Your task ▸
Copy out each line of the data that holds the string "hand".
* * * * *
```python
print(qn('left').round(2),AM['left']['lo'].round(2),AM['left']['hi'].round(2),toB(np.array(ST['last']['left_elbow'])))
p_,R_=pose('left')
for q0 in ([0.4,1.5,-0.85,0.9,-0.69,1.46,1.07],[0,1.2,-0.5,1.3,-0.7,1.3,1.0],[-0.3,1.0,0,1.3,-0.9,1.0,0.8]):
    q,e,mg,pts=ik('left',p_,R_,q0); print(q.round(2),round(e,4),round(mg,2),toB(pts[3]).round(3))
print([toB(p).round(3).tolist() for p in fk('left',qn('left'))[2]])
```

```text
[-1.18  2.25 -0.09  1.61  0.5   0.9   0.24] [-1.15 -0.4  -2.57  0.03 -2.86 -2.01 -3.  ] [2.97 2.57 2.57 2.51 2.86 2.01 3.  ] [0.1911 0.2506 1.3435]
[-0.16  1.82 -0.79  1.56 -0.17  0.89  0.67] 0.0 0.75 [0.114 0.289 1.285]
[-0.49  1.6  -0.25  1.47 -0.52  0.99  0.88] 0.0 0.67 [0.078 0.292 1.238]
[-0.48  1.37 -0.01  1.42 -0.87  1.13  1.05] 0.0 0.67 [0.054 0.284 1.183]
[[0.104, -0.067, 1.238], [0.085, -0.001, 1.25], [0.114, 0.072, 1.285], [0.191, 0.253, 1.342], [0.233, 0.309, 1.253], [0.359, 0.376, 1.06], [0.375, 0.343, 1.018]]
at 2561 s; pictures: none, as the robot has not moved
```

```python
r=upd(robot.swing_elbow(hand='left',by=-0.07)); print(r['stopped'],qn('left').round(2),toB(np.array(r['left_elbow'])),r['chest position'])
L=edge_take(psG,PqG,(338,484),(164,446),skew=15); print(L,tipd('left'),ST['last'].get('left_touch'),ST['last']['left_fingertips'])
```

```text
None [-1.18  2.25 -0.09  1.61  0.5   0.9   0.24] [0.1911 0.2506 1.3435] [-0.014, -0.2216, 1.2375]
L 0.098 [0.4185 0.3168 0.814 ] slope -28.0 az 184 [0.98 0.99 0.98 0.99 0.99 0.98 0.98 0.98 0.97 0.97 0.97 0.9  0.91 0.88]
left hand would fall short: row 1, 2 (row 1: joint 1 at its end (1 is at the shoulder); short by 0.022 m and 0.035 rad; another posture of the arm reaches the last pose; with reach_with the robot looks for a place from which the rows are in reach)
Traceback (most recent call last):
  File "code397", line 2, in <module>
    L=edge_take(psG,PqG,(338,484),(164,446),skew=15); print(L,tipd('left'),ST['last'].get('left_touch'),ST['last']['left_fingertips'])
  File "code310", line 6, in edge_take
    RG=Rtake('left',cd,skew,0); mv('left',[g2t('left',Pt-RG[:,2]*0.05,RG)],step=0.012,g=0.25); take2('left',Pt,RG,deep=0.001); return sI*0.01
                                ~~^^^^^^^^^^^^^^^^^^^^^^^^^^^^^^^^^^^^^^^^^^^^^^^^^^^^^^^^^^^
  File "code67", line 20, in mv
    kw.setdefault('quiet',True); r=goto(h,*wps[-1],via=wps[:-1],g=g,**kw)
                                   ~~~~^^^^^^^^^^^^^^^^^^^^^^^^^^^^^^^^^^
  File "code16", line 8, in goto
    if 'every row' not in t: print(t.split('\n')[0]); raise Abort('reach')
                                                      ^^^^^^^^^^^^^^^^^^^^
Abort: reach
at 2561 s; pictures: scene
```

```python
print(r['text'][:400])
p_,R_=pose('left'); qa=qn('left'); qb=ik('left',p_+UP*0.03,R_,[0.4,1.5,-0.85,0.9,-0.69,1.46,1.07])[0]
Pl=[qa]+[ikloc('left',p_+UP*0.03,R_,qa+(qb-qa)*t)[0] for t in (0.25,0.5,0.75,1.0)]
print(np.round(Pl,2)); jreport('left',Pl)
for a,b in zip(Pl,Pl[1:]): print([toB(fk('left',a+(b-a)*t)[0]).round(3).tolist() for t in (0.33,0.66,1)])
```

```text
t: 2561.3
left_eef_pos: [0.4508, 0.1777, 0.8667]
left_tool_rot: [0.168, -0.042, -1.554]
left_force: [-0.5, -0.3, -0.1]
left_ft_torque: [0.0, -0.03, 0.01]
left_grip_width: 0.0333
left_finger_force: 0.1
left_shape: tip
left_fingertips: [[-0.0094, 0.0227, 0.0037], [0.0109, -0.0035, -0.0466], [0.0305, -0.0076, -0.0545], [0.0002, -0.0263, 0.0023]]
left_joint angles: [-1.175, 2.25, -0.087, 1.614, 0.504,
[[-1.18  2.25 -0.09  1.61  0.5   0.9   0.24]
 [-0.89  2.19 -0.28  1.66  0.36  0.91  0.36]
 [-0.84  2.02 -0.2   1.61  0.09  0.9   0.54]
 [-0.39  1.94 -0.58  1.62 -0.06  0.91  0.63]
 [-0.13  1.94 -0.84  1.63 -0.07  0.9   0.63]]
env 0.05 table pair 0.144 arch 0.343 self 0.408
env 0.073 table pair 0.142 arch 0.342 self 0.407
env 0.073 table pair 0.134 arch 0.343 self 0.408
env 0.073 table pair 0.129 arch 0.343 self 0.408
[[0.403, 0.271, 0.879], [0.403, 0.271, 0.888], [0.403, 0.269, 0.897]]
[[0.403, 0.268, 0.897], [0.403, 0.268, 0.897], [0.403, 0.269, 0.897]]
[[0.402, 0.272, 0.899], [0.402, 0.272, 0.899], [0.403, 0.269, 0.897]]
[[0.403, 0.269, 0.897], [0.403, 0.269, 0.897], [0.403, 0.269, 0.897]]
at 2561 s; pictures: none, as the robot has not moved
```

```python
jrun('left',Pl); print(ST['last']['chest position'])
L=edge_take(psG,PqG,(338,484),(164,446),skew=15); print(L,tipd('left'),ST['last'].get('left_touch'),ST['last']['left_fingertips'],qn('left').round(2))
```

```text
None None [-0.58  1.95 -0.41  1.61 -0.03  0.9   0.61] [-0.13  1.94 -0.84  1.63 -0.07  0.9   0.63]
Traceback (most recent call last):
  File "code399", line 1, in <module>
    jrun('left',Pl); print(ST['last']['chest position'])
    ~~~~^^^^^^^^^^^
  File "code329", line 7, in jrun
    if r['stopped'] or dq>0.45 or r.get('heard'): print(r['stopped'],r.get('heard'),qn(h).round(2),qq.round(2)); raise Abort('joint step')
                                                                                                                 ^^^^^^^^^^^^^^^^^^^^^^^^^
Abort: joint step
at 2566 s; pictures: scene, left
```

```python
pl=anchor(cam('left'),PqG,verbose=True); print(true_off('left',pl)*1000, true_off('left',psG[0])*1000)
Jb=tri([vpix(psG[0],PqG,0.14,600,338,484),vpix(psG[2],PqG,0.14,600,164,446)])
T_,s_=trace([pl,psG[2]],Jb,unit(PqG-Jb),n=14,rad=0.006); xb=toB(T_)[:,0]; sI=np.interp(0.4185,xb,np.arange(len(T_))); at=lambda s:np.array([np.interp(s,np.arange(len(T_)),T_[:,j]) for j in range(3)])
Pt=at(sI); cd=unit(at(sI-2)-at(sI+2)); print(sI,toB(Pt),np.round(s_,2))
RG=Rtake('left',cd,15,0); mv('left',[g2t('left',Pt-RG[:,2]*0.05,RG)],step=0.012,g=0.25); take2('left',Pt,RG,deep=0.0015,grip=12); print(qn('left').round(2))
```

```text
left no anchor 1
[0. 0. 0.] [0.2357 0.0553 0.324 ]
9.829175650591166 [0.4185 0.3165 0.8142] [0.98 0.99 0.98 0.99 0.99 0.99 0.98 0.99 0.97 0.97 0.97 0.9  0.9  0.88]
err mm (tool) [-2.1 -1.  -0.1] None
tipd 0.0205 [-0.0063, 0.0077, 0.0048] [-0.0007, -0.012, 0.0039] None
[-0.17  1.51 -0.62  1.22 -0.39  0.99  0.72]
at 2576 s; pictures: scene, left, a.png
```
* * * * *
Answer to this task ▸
r=upd(robot.swing_elbow(hand='left',by=-0.07)); print(r['stopped'],qn('left').round(2),toB(np.array(r['left_elbow'])),r['chest position'])
left hand would fall short: row 1, 2 (row 1: joint 1 at its end (1 is at the shoulder); short by 0.022 m and 0.035 rad; another posture of the arm reaches the last pose; with reach_with the robot looks for a place from which the rows are in reach)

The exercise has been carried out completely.